Arietta thought with longing of Beetle’s Bookshop, of making coffee for Mr Beauchamp, of the different customers that provided such colour to the day, of the bustle of the streets round about, the restaurants, and the shops. She hated the smell of pipe smoke. She hated her mother, and she even, fleetingly, hated poor old Uncle Bob.
She resolved to lie about how much she earned, it was the only way, but before she could lie or even try a little obfuscation, Uncle Bob had turned his gaze back to Audrey.
‘I don’t think we can call on Arietta for support in anything we might be planning, as yet, Audrey,’ he went on gravely before Arietta could reply. ‘Truly I don’t. Arietta is but a fledgeling, only a fledgeling.’
‘She can earn more. She must be able to earn more than she is doing at present, whatever it is that she is earning. She has to bring home more bacon,’ Audrey insisted, her expression hardening, the idea of her daughter being a fledgeling leaving her palpably unmoved.
‘I think what has to happen, Audrey, is that I will have to have a word with your bank manager,’ Uncle Bob continued, as if Audrey had not spoken.
‘And I think what will have to happen is that Arietta will have to come home and try and earn a dece
nt wage,’ Audrey said, staring at her daughter. ‘That is what she will have to do.’
Uncle Bob removed his pipe from his mouth and set it in the ashtray in front of him.
‘Is this a possibility, Arietta?’
‘I don’t know, Uncle Bob. I mean, I have only had two jobs so far, and they both paid the same. I don’t know how much I could earn, but I do love my job, really I do. It is so interesting, and I meet such interesting people. I don’t think I would like the bacon factory at Steyning much.’
It must have been the look in Arietta’s eyes that could not have been very different from the look that she had used to give him when he took them both on holiday and a hungover Audrey had set about threatening Arietta with a myriad of undeserved punishments, because Uncle Bob promptly picked up his pipe again.
‘Well, at any rate, Audrey, we must admit that this is at least good.
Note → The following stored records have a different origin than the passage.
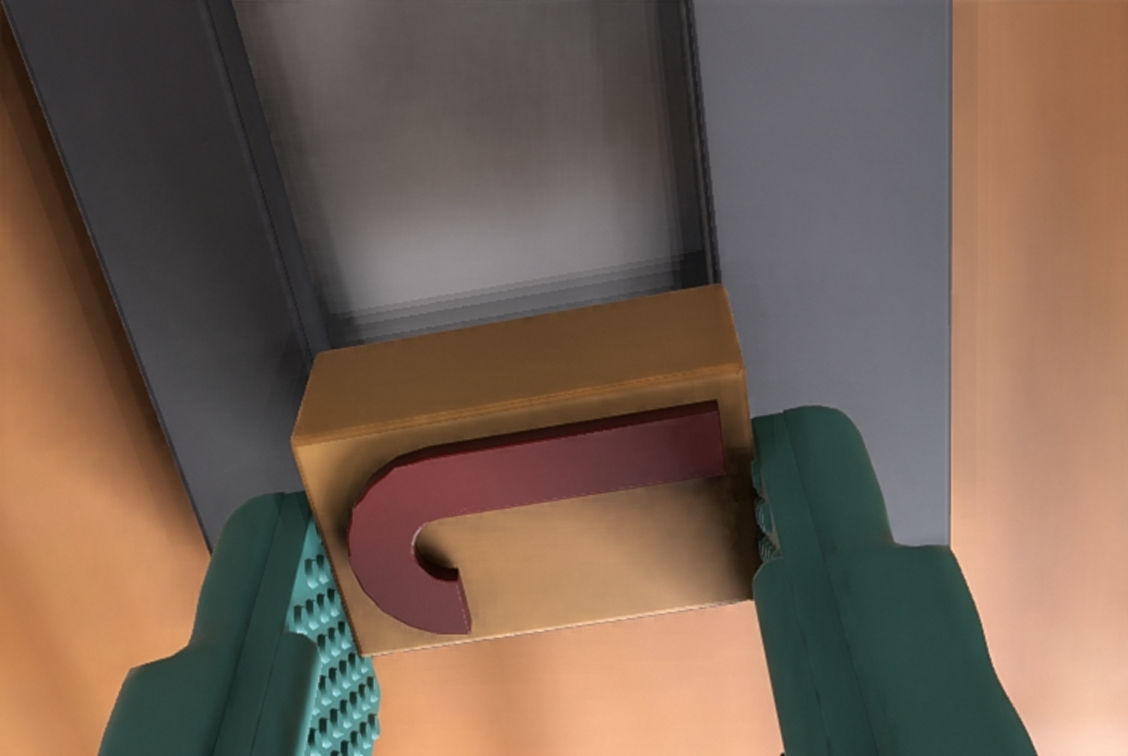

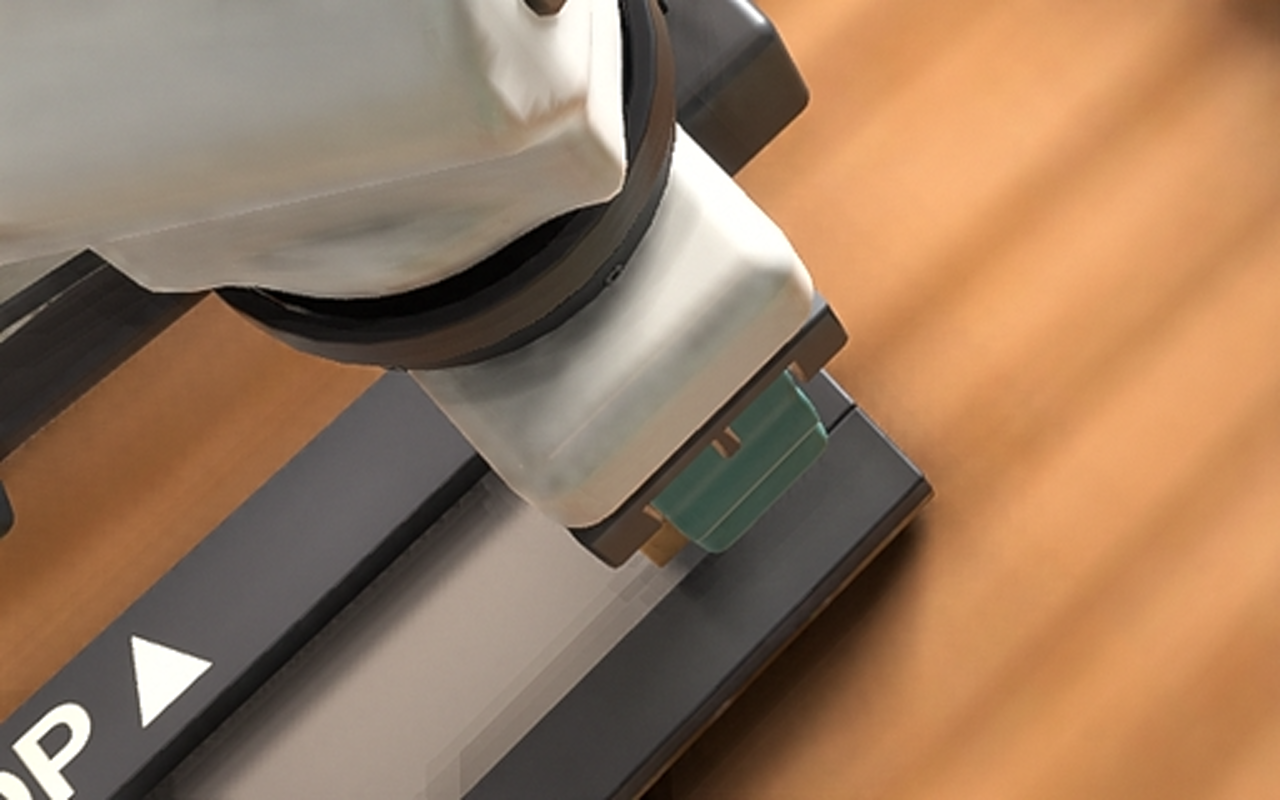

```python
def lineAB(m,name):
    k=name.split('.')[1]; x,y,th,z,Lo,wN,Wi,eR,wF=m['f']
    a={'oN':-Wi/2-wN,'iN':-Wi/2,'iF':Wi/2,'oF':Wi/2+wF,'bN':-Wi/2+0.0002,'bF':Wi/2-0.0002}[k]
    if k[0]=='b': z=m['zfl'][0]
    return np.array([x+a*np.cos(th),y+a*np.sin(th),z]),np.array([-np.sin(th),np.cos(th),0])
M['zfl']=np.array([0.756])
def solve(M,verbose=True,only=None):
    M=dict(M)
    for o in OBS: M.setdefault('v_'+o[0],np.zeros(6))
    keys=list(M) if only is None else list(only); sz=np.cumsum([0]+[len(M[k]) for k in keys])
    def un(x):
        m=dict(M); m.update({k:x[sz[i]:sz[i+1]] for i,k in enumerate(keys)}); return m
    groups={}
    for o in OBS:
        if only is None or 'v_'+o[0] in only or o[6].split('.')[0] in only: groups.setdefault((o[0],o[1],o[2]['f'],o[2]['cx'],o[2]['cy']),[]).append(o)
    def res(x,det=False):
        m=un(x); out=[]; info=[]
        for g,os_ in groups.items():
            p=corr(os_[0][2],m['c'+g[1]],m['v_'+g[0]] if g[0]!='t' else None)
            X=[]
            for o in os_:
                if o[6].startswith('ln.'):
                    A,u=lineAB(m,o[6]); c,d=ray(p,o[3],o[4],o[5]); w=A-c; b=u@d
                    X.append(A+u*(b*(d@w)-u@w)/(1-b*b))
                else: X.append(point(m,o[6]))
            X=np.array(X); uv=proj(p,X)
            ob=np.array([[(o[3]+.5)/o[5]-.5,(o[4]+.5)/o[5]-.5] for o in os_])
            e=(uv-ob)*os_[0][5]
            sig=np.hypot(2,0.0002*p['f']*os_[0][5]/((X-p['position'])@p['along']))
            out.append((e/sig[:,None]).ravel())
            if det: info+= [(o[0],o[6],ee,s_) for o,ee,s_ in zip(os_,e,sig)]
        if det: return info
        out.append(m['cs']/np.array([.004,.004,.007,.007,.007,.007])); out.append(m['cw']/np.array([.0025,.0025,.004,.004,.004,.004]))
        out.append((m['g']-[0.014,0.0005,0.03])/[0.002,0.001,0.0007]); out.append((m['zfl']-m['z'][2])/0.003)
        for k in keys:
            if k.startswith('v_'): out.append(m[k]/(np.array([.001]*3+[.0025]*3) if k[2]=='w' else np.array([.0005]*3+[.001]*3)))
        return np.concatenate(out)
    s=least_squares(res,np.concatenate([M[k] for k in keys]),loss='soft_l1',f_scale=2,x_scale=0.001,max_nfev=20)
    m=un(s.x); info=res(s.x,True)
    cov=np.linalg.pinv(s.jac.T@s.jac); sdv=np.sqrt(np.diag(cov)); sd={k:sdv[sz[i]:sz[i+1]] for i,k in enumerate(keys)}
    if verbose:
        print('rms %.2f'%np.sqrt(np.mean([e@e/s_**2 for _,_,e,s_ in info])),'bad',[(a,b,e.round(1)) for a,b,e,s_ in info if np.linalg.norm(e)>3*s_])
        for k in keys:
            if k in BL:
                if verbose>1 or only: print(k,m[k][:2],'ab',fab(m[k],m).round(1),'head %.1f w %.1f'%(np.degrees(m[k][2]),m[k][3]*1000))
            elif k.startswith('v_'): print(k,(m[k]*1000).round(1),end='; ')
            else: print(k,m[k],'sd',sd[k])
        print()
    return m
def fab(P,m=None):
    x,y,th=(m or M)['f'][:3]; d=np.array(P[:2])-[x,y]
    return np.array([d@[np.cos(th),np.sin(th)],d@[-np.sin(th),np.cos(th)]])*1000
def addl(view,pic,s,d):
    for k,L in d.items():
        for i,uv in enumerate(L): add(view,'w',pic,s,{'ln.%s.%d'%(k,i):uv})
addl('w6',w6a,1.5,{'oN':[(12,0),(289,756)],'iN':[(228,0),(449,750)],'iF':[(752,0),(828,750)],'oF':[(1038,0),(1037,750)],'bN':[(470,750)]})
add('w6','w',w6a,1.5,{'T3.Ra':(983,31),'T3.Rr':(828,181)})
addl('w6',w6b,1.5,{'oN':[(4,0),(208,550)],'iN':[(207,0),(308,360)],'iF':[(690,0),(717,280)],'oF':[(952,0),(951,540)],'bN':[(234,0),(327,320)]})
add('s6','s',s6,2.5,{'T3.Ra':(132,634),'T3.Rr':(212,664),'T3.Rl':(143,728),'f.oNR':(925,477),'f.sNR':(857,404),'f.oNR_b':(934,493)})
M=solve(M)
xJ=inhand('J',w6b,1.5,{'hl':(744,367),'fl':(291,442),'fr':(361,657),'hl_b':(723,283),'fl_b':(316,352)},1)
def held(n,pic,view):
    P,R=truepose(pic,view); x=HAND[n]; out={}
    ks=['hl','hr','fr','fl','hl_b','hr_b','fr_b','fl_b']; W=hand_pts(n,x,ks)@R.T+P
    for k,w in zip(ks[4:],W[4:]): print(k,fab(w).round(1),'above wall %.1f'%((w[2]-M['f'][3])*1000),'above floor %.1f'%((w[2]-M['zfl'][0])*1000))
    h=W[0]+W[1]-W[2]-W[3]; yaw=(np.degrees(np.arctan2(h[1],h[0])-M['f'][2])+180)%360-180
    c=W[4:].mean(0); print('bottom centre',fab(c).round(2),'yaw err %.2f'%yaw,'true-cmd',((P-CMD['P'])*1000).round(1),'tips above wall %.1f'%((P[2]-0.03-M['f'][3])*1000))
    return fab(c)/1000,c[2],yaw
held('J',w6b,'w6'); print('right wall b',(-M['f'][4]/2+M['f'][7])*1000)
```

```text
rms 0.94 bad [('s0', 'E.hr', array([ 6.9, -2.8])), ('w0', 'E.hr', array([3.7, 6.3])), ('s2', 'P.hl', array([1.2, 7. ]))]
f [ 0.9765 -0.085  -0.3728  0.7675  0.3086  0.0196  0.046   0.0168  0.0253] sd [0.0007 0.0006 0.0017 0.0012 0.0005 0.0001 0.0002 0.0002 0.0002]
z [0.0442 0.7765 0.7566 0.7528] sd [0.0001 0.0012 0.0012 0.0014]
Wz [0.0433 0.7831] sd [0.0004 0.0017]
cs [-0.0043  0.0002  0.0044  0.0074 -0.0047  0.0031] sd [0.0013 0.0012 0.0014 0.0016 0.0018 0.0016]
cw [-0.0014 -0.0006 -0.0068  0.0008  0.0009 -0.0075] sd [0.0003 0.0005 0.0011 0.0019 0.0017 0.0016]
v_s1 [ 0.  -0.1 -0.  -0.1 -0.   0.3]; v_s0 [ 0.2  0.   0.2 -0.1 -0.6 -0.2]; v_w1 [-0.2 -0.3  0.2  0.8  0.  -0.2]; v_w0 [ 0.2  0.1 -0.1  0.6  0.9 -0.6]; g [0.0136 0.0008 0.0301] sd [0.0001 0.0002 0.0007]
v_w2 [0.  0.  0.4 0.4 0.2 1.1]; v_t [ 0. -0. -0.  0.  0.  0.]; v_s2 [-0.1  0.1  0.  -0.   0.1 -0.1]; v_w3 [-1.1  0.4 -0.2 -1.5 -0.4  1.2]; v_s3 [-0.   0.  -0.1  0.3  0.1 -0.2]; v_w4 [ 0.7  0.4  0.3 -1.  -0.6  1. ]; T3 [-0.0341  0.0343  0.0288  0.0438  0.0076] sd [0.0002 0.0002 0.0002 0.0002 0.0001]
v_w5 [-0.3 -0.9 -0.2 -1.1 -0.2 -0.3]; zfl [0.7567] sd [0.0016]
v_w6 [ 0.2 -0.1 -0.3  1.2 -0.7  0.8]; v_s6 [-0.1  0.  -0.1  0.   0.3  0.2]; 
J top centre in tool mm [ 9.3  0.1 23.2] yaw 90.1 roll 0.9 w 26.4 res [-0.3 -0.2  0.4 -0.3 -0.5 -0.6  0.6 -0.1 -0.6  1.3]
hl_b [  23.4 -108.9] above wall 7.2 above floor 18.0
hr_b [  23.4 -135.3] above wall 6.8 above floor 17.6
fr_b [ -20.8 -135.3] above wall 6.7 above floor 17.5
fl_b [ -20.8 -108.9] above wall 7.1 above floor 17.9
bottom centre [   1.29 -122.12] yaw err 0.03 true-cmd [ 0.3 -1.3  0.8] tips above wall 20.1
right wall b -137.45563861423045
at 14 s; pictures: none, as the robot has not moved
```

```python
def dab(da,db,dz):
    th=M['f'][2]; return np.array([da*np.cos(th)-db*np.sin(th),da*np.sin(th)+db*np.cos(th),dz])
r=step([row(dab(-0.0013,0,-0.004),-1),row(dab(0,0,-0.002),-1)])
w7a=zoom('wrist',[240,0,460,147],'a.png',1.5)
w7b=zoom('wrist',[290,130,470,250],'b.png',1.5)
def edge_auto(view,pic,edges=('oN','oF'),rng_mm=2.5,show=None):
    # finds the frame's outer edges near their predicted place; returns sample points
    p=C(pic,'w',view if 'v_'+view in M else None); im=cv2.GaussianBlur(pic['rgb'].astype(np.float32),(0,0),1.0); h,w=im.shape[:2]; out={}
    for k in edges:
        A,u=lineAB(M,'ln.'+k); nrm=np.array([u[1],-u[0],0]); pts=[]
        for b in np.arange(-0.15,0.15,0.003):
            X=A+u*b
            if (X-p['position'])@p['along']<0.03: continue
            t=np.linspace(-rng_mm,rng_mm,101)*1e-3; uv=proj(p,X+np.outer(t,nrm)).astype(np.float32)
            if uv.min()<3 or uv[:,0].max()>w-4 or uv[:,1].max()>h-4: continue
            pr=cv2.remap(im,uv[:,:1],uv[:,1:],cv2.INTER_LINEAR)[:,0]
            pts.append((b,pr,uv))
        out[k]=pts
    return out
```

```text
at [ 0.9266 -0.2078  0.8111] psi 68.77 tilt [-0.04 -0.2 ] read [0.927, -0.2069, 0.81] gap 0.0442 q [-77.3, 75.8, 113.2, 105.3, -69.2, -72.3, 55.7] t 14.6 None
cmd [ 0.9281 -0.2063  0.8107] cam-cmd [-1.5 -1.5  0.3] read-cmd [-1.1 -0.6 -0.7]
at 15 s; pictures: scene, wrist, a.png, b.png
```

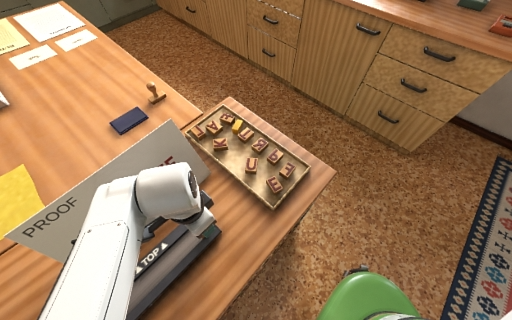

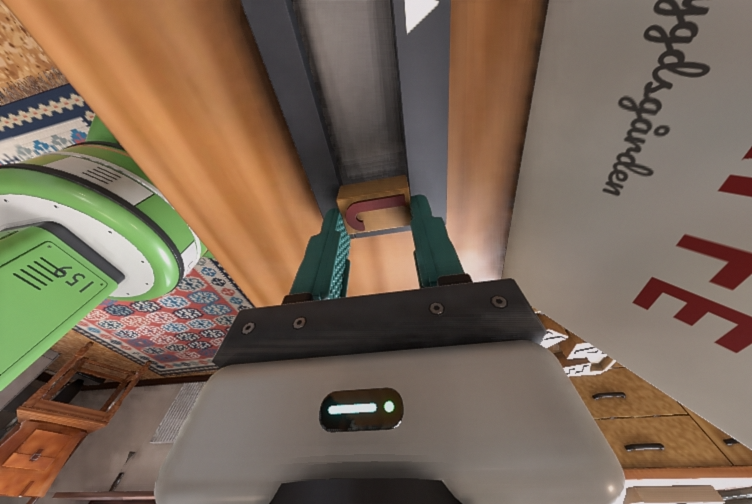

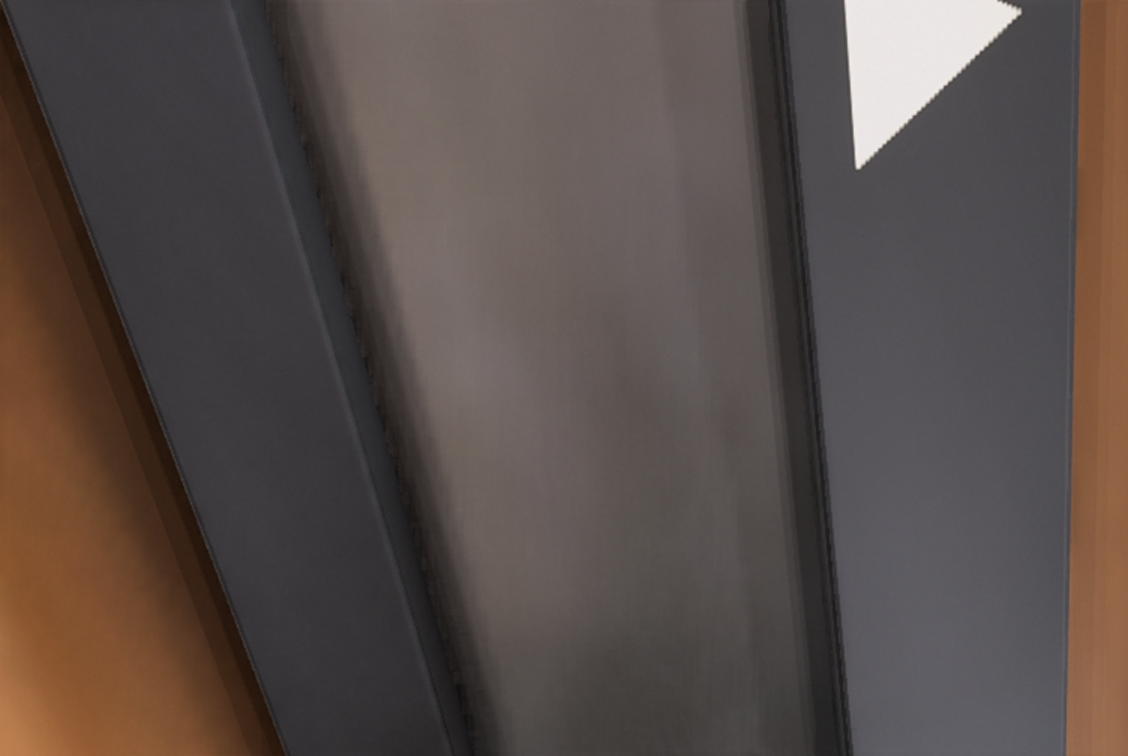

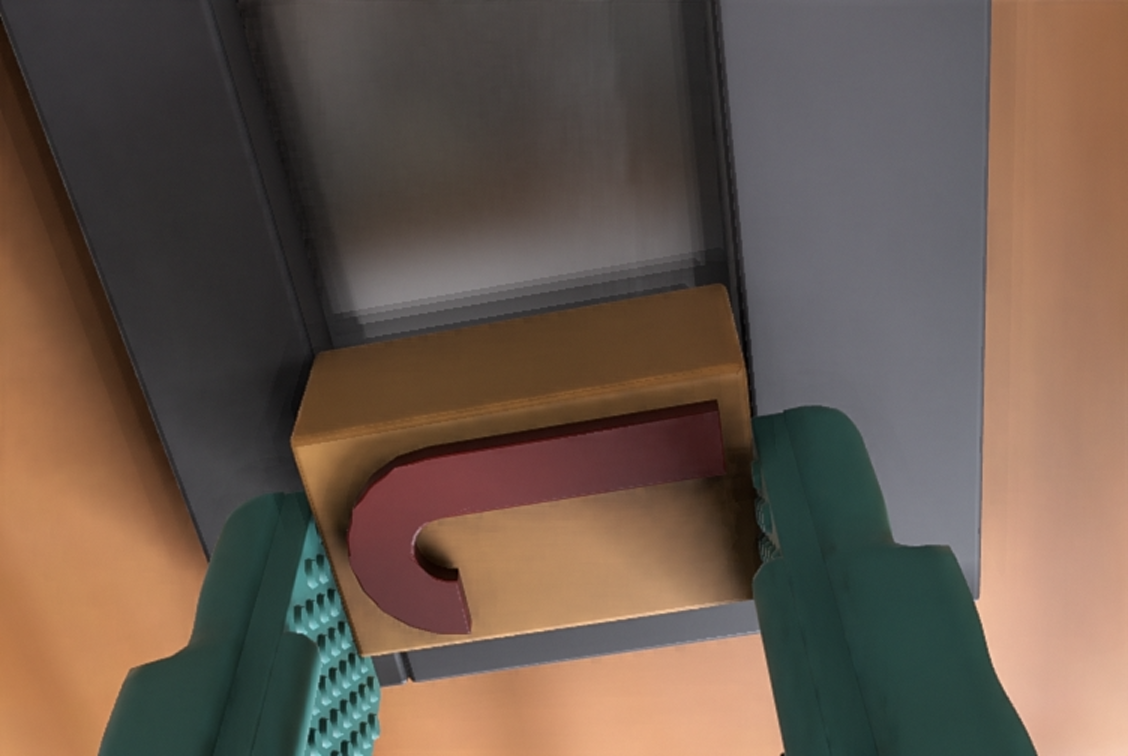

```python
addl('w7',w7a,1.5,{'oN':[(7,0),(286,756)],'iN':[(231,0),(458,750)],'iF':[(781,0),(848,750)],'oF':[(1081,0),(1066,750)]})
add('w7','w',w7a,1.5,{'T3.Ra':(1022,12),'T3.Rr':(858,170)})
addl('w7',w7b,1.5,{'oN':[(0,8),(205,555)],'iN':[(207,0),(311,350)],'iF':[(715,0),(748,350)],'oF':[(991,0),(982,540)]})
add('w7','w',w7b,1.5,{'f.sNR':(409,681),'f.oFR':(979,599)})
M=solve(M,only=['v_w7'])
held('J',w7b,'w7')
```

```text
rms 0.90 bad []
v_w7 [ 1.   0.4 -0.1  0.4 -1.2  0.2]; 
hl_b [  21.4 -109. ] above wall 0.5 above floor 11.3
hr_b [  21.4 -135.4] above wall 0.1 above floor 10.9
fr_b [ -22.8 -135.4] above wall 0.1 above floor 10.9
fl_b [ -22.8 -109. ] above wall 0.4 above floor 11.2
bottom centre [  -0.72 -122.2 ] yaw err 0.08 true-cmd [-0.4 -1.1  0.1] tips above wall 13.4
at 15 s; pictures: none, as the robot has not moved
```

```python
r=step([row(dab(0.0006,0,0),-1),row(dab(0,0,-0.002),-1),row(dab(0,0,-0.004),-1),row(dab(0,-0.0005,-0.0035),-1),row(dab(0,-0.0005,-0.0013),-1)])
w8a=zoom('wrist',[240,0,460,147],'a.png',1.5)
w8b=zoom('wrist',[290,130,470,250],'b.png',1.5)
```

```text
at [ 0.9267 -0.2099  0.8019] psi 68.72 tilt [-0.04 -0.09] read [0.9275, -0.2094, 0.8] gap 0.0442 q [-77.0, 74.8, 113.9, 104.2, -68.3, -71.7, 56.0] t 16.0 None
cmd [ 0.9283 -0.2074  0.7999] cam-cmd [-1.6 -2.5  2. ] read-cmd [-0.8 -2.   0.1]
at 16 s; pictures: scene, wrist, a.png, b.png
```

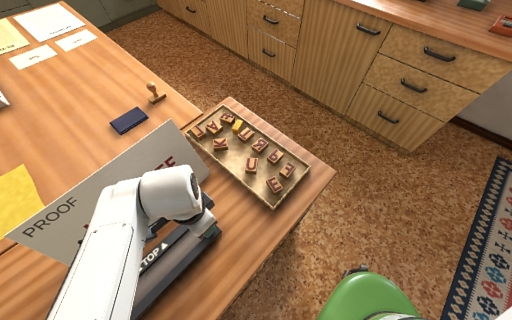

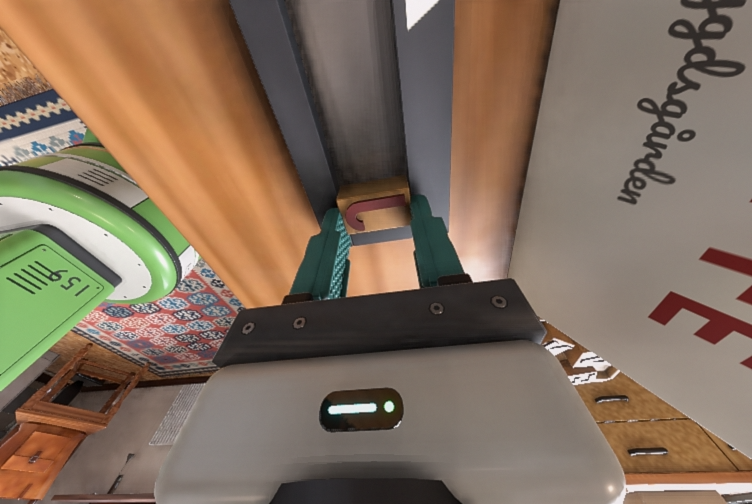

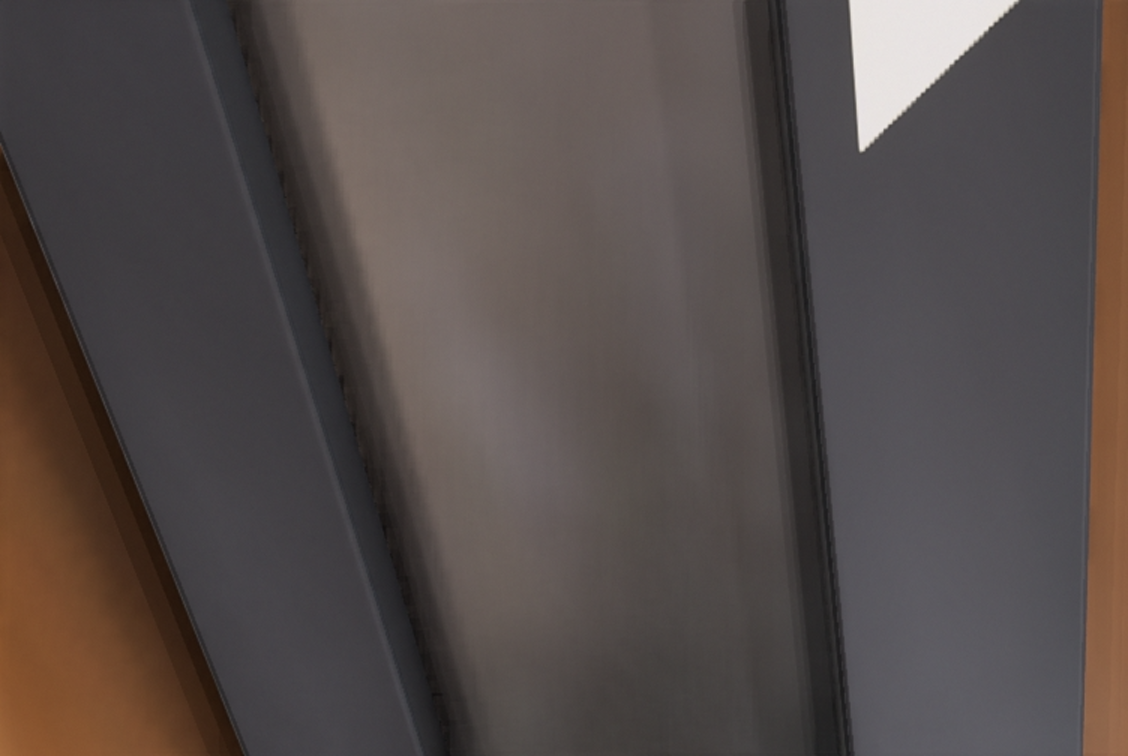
The work Arietta is undertaking is obviously of great interest to her, and in my experience interesting work is always underpaid, for the very good reason that it puts the employer in the catbird seat, and he knows he can pay less. That being so, I suggest that I supplement Arietta’s wage, and make it clear to the bank manager that you, Audrey, must not be bullied over your little account, which I will settle for you at once. What a horrid man. He must be treated like a flunkey, really he must, for that is all he is, his master being the board.’
He smiled, picked up his pipe and relit it, and as he did so Arietta realised that Uncle Bob really must like being called to Audrey’s rescue, which meant that now he was really enjoying being called to Arietta’s too. He liked being needed, he liked looking after what he would doubtless, when at his golf club, call his ‘womenfolk’. He liked the dependency, which must mean that he did not really care too much to keep Audrey to any kind of financial plan, that he fully expected her to overspend in order that he could be called in, and by doing so feel less lonely.
‘Such a plain man, which is probably why he’s never married,’ Audrey said eventually, watching him driving off. ‘I don’t know what Bob would do without us. We are, after all, his only relatives, and really his only interest in life beside his golf club.’ She stayed staring out of the window until the car disappeared from sight. ‘There he goes off to his little house in Shere with only his antiques for company. Poor old Bob, he really needs us,’ she added without either affection or satisfaction.